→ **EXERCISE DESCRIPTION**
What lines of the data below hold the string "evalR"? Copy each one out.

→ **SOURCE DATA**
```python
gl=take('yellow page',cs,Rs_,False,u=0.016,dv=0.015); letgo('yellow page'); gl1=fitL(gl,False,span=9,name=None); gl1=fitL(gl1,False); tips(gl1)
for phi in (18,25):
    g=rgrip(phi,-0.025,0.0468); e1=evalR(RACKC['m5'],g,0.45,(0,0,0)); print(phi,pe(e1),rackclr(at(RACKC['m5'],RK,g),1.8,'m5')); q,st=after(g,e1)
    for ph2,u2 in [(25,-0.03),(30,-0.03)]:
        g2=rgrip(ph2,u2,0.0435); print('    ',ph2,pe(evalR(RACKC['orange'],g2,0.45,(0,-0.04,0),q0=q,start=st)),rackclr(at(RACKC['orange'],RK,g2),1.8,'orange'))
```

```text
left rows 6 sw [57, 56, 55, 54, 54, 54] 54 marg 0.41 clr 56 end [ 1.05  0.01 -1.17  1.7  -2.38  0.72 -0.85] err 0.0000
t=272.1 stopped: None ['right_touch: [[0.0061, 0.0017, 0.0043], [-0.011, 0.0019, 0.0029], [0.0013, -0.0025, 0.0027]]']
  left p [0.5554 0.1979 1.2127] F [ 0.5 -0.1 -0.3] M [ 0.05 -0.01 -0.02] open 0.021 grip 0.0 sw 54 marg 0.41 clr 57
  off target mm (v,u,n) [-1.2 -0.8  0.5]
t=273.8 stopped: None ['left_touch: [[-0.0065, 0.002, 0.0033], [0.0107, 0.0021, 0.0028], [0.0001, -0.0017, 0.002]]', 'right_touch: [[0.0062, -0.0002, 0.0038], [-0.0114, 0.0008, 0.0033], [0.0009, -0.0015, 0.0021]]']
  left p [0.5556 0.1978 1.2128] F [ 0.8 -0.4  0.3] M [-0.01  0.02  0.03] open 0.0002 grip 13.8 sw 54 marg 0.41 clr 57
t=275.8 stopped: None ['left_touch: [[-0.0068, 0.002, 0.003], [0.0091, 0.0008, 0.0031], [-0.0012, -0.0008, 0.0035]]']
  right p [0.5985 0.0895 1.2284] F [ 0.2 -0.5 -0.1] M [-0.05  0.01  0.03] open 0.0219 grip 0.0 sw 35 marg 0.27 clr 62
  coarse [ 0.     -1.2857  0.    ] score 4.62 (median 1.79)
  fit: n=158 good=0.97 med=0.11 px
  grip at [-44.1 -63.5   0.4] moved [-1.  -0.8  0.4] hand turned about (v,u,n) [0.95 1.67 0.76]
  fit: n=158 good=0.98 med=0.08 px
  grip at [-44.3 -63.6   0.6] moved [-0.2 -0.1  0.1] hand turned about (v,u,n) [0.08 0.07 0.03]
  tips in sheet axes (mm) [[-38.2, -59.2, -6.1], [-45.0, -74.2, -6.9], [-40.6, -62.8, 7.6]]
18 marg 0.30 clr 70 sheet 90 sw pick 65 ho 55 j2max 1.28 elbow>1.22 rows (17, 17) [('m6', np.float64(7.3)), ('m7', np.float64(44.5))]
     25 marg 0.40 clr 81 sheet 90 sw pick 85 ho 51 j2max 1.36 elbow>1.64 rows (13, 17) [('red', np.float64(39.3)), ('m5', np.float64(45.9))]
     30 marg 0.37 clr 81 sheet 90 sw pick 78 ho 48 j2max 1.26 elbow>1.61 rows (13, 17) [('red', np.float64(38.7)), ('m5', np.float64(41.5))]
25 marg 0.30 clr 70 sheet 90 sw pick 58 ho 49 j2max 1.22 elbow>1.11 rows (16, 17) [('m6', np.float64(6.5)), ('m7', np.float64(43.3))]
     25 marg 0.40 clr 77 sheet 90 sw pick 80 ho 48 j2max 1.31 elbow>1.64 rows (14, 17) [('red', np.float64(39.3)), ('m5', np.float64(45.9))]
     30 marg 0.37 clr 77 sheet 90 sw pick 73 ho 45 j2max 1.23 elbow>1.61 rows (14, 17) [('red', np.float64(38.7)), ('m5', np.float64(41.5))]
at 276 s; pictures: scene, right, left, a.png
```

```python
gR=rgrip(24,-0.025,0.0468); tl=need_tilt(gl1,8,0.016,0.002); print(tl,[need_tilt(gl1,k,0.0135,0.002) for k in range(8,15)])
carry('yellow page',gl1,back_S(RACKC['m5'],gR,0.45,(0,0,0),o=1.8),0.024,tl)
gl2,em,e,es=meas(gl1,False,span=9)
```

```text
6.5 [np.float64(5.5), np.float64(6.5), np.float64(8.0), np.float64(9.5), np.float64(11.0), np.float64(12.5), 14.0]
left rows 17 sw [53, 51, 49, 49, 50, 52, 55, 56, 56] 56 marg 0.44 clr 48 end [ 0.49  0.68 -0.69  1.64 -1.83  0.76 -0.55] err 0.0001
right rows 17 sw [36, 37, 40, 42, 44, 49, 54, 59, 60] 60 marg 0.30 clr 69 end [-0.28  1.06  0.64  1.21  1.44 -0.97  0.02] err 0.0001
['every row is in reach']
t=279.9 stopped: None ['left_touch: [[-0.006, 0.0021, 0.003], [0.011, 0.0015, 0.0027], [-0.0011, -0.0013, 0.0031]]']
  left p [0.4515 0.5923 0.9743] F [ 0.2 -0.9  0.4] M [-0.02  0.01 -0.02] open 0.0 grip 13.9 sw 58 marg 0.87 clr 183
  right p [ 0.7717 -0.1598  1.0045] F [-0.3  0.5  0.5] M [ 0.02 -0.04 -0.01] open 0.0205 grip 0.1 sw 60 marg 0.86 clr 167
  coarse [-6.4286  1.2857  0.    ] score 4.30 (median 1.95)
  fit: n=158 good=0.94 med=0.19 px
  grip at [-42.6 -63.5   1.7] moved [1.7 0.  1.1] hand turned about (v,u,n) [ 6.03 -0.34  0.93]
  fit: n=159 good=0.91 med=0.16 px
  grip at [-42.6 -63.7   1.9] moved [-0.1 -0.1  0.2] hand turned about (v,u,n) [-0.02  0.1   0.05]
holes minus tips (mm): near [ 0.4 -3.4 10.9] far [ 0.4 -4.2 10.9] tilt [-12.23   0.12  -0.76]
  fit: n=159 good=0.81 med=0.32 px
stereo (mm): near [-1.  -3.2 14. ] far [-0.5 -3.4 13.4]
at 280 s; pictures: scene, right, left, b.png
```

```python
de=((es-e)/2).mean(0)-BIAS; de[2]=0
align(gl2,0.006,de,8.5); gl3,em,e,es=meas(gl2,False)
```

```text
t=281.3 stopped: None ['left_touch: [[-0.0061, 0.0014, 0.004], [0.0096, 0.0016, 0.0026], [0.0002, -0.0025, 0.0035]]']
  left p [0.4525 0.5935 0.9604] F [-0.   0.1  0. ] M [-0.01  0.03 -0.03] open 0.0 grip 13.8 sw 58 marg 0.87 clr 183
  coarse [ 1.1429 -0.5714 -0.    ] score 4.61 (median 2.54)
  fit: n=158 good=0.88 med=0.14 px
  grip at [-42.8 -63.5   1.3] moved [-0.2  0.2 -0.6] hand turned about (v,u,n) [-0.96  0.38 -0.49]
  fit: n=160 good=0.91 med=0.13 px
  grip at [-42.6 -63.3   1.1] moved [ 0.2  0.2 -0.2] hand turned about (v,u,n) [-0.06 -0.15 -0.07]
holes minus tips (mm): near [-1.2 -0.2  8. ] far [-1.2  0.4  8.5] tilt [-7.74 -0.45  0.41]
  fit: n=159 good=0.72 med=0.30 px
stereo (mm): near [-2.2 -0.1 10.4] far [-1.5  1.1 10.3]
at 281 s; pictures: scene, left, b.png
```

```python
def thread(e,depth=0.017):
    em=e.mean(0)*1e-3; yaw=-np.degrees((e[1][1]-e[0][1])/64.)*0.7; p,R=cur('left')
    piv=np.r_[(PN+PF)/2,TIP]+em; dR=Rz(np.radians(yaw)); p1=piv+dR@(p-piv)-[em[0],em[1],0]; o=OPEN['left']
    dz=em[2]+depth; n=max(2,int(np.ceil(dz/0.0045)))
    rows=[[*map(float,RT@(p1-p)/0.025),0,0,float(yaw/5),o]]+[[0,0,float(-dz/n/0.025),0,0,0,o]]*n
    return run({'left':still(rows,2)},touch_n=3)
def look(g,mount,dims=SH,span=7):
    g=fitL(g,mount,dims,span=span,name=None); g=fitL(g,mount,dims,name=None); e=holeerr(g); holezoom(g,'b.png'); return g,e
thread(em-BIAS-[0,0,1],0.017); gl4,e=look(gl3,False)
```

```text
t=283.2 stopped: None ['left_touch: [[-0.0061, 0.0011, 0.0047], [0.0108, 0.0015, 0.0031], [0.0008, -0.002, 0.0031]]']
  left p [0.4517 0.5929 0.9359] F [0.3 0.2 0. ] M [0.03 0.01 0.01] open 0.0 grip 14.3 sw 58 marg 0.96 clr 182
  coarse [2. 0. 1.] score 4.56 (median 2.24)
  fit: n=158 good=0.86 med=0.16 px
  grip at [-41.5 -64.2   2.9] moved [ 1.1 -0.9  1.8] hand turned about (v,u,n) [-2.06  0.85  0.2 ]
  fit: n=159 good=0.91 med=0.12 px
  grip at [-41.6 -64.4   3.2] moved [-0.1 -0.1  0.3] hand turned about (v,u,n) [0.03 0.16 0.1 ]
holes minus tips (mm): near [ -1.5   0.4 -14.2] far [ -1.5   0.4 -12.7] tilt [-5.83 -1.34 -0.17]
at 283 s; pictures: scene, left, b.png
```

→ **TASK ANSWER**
    g=rgrip(phi,-0.025,0.0468); e1=evalR(RACKC['m5'],g,0.45,(0,0,0)); print(phi,pe(e1),rackclr(at(RACKC['m5'],RK,g),1.8,'m5')); q,st=after(g,e1)
        g2=rgrip(ph2,u2,0.0435); print('    ',ph2,pe(evalR(RACKC['orange'],g2,0.45,(0,-0.04,0),q0=q,start=st)),rackclr(at(RACKC['orange'],RK,g2),1.8,'orange'))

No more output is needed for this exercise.